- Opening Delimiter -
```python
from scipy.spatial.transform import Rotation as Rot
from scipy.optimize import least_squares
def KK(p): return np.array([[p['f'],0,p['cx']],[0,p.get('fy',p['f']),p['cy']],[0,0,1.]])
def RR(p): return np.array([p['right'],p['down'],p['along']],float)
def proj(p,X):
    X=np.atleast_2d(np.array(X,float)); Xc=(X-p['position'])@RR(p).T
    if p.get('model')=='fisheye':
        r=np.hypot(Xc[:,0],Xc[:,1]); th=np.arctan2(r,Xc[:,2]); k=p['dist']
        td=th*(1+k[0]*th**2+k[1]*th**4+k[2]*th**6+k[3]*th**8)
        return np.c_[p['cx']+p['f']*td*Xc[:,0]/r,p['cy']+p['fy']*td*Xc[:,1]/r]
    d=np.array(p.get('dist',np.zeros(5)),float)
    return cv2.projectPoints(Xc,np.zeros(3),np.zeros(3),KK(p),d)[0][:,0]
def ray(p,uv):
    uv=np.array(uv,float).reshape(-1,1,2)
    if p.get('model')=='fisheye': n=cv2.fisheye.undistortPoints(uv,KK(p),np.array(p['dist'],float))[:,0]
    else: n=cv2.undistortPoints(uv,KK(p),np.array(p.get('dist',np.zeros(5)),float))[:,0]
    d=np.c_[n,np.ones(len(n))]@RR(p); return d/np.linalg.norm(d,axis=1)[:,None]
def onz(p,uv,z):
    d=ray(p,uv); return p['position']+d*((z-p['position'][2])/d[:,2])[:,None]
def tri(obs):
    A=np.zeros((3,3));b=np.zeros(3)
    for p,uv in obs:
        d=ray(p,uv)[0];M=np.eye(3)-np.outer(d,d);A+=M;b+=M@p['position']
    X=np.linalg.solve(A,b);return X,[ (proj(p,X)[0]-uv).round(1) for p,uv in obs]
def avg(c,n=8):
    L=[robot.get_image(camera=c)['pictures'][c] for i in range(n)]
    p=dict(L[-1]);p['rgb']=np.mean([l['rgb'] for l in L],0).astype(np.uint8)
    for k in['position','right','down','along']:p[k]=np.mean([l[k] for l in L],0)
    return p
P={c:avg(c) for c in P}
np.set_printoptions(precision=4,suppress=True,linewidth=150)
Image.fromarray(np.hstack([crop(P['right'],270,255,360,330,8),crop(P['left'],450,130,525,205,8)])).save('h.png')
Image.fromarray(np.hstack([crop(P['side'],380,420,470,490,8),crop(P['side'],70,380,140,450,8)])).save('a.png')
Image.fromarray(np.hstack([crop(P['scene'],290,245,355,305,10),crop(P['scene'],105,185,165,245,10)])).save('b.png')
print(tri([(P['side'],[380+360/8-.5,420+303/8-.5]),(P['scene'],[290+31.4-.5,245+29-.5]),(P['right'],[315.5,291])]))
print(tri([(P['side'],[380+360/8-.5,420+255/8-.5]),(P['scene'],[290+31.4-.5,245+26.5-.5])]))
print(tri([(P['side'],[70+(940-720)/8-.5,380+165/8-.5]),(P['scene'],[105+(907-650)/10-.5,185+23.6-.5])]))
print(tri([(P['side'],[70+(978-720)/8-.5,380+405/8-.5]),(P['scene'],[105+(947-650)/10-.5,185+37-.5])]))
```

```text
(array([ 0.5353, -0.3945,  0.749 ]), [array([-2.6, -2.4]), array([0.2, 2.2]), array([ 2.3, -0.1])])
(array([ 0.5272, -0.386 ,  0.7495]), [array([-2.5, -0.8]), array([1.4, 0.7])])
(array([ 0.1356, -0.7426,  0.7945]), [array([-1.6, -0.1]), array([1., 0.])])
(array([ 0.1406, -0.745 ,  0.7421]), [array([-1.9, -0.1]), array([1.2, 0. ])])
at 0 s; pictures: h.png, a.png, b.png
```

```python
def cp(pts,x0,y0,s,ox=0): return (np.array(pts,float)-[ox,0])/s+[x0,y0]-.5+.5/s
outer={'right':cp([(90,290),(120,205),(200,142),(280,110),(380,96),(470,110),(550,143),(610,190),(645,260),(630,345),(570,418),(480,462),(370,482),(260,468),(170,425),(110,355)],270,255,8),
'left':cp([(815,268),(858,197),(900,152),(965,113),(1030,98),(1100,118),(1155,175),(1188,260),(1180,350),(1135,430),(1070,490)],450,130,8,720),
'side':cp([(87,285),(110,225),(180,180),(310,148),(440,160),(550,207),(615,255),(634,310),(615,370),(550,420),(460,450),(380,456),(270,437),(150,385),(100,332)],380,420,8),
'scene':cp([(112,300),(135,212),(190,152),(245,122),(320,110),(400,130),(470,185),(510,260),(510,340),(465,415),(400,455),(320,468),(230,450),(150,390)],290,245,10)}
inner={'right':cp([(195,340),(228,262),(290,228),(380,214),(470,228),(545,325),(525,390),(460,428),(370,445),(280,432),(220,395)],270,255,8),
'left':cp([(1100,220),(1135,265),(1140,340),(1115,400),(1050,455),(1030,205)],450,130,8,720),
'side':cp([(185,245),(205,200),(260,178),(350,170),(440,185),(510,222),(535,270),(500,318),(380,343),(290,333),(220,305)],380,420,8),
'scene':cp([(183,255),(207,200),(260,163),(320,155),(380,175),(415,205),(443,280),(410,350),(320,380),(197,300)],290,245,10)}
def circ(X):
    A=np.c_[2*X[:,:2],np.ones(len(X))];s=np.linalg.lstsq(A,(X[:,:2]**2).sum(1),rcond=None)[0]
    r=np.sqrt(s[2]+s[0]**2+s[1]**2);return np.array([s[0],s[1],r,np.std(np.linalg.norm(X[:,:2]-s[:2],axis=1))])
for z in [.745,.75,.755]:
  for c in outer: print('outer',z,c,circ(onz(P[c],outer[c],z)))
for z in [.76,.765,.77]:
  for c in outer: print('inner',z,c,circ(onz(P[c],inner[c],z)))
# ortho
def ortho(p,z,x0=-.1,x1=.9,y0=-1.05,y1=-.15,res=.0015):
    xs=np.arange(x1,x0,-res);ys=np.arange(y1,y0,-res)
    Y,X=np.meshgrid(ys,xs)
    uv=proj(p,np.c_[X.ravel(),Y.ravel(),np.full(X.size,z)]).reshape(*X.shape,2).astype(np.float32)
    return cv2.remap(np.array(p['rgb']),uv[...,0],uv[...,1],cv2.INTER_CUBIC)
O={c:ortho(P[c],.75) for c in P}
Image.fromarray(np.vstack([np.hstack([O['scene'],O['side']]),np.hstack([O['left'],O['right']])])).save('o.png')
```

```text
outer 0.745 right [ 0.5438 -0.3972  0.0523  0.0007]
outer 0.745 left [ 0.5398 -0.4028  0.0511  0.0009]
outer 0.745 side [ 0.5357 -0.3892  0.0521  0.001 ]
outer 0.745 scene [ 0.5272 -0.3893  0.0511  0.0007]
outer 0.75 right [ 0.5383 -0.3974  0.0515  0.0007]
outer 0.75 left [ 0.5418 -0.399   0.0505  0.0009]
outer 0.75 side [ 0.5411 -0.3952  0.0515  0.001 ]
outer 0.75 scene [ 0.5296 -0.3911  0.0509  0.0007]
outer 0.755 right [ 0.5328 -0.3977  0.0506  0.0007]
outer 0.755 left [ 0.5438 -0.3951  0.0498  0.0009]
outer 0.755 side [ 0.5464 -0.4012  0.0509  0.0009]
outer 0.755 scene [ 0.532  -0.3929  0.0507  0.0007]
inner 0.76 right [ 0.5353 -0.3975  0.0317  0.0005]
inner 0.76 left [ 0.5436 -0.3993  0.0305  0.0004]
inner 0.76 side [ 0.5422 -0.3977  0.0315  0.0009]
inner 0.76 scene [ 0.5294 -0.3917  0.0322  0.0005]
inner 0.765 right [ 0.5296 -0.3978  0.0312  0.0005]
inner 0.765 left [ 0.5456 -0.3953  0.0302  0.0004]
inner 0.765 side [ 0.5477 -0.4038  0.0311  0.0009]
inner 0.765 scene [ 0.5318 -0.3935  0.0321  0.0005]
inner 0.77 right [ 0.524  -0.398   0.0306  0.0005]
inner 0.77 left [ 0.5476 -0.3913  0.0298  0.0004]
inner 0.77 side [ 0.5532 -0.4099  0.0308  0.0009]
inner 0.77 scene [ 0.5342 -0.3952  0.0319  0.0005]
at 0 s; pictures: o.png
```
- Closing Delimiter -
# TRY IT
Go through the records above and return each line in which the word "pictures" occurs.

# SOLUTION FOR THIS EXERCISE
    L=[robot.get_image(camera=c)['pictures'][c] for i in range(n)]
at 0 s; pictures: h.png, a.png, b.png
at 0 s; pictures: o.png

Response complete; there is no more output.